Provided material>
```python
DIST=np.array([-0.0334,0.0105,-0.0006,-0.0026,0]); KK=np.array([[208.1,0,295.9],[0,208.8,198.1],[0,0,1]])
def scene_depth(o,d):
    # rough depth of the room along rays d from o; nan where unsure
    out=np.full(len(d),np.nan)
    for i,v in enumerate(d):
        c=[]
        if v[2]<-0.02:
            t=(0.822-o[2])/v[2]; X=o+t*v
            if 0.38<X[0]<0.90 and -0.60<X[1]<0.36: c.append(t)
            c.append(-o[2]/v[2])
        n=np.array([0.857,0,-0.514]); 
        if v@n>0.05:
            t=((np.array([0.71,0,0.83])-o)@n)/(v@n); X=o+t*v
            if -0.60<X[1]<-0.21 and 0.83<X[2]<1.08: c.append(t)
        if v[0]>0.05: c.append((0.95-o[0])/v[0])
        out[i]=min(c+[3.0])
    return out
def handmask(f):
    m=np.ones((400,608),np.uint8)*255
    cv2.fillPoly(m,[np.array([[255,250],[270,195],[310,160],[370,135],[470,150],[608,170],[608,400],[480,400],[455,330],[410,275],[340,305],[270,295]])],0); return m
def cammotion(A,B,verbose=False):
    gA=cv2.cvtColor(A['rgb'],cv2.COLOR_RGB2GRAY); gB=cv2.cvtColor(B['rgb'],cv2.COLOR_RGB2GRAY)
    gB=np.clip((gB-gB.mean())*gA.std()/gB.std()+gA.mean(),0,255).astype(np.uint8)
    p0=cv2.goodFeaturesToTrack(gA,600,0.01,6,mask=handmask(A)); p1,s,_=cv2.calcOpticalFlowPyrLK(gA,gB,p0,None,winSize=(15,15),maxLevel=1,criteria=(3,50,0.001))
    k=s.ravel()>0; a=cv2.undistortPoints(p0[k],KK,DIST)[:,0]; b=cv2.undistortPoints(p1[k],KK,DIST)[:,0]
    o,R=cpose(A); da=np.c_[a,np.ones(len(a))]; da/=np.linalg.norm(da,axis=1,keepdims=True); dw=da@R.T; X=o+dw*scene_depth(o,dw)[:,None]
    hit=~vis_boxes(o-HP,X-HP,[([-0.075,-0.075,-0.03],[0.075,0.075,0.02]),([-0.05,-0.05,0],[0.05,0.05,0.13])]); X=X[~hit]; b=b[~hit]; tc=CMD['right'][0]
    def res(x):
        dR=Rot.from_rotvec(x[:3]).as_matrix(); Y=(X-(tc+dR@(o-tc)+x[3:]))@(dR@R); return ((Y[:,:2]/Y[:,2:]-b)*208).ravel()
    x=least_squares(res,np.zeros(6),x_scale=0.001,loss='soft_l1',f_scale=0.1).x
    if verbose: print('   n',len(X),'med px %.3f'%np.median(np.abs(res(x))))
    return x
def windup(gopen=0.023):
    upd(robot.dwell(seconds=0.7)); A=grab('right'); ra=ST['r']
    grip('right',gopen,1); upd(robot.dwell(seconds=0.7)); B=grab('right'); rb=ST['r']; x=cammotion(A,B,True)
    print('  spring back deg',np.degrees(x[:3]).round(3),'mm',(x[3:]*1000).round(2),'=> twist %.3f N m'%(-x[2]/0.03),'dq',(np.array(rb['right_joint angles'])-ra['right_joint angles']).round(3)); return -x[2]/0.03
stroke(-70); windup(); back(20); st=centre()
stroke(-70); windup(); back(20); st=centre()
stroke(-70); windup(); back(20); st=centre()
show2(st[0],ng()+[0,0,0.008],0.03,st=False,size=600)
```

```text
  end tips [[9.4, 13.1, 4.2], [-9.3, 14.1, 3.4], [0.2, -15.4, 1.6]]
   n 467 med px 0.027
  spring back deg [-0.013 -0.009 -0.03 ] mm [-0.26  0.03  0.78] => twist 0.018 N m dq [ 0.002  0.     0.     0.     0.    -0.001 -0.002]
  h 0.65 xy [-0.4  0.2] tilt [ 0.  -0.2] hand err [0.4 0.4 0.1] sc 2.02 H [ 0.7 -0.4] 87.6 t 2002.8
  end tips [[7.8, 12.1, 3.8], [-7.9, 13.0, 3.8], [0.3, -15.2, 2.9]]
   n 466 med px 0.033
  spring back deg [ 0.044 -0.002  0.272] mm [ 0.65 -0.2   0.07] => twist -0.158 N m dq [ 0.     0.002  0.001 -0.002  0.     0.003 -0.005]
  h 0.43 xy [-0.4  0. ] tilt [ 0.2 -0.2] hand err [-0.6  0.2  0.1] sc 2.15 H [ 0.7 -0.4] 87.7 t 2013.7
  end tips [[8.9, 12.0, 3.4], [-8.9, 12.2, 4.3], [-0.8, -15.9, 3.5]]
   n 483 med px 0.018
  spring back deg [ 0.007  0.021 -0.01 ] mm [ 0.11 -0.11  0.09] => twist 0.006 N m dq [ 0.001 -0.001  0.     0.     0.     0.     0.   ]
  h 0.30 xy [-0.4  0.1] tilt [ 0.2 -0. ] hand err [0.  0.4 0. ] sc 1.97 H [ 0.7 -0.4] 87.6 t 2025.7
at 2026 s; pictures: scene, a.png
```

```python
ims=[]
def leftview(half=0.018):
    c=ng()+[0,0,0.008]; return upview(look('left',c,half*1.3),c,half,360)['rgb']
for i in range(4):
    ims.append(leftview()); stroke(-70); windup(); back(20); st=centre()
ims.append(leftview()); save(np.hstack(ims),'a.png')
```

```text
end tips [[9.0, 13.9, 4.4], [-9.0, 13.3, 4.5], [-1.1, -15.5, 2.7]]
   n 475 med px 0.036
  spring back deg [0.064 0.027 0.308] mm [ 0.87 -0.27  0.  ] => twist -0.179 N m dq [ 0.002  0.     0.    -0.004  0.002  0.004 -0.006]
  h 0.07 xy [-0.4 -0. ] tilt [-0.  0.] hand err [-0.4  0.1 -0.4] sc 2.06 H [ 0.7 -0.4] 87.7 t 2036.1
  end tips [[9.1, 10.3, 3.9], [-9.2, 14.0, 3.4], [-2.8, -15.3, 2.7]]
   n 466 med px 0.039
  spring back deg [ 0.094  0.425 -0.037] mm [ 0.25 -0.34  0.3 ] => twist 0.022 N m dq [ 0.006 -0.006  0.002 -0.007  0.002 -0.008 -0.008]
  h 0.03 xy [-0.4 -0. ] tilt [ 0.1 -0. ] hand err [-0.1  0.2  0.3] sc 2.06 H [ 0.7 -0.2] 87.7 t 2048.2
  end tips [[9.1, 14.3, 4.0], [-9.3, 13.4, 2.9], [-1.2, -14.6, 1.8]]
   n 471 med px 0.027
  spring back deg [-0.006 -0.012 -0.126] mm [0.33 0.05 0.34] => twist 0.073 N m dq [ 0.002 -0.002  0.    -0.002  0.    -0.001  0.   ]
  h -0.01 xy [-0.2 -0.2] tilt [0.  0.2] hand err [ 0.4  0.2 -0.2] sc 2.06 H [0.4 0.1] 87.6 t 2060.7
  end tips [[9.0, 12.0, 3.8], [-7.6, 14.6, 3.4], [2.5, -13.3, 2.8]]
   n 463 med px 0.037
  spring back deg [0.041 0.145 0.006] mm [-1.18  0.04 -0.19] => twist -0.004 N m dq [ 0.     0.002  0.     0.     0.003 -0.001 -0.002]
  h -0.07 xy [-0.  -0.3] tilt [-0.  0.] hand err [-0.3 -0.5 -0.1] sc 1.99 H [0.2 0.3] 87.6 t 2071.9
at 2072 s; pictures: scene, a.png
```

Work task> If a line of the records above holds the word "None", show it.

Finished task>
    p0=cv2.goodFeaturesToTrack(gA,600,0.01,6,mask=handmask(A)); p1,s,_=cv2.calcOpticalFlowPyrLK(gA,gB,p0,None,winSize=(15,15),maxLevel=1,criteria=(3,50,0.001))
    o,R=cpose(A); da=np.c_[a,np.ones(len(a))]; da/=np.linalg.norm(da,axis=1,keepdims=True); dw=da@R.T; X=o+dw*scene_depth(o,dw)[:,None]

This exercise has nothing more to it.